What’s more, the novel form is poorly suited to a 100-hour game for the reasons noted above. Kassandra’s story, if played straight through, with side quests to level you up appropriately, can take maybe 30 hours, but the world of Odyssey is so big that many play closer to 70-80 hours (I’ve put in 110 hours and have completed the main storyline and hundreds of side quests, but there’s still a good 25 hours of DLC, quests, and map points left before I could 100% the game). In this novel, Kassandra’s story moves at a whirlwind pace, with major plot points coming and going every couple of pages as Kassandra bops around the Aegean world simply because that’s what the bullet point plotting requires: get to the next thing, get to the next thing, and do. It. All. So. Hard. It’s boring, it’s rushed, there’s no emotional significance or storytelling quality to any of it.

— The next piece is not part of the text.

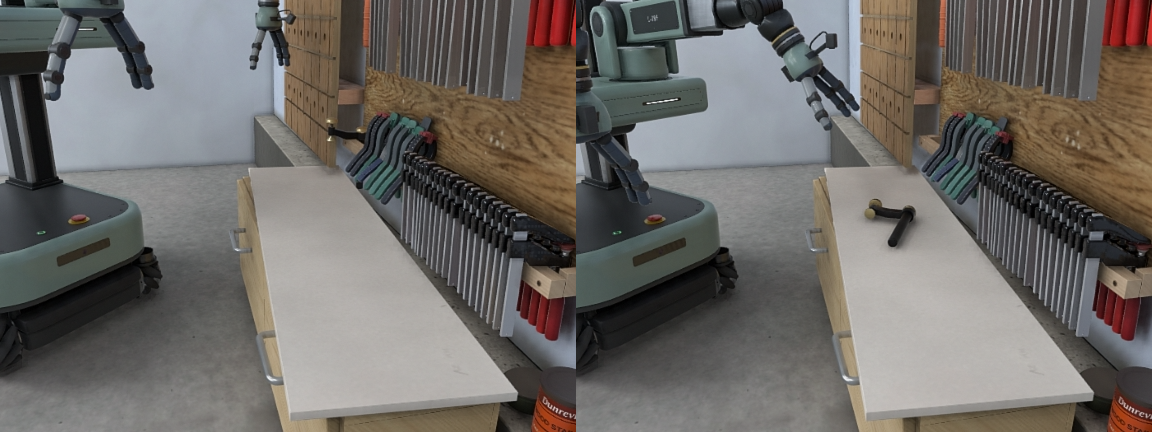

And of course there’s the prose (some choice selections highlighted here), which is the worst symptom of the franchise novel industrial complex, which requires authors to turn in manuscripts at a certain length in a short period of time. How do authors get there? Not by spending time figuring out how to adapt a 100-hour game into a 300 page novel so that its narrative feels worthwhile (because that time isn’t given to them!), but by telling readers in excruciating detail how Kassandra swung her legs off of a bed and coaxed food down her dry throat and peeled open her eyes and let a grin rise on her face, or how her belly groans, reminding her of the many hours since she has eaten, and so on. At this point I’m wondering why we don’t hear about how

Kassandra flexes her ass muscles to squeeze the shit from her anus, clenching as it passes like a baby from her body, her sphincter cutting off the turd so it drops with a heavy, wet thud to the shit heap at the bottom of the public toilet, the stench nearly knocking Kassandra from her aching feet, which had traversed all of Greece with nary a minute of rest. She felt lighter after her shit, like Ikaros flying on wing in the scorching hot blazing fiery sun of the just-like-the-movie-300 world of ancient Greece.

I stopped a third of the way through the novel, so for all I know, that sentence is already there. And kudos, if so, because too few authors pause to let their character’s have a nice shit.

But this kind of writing infests the novel: it’s all about needless intensity, about writing sentence upon sentence of unnecessary description of common physical actions that take the place of what could be a greater emphasis on character, emotion, worldbuilding, and otherwise useful storytelling. It’s boring, it’s bad, and it’s not doing any good to anyone. Books like this serve to reemphasize the terrible quality of so many franchise novels, add nothing to the experience of the original, and waste everyone’s time: the author’s, the publisher’s, and most definitely the reader’s.

At least the author got paid, and to that I say, good for you! And to the publisher I say, seriously, do better. I know it’s a franchise novel and it’s easy to write them off. But I’d like to imagine we can have a world where Kassandra’s story is just as good, if not better, in a novel as it is in the game. She deserved better. So did I. So did Gordon Doherty.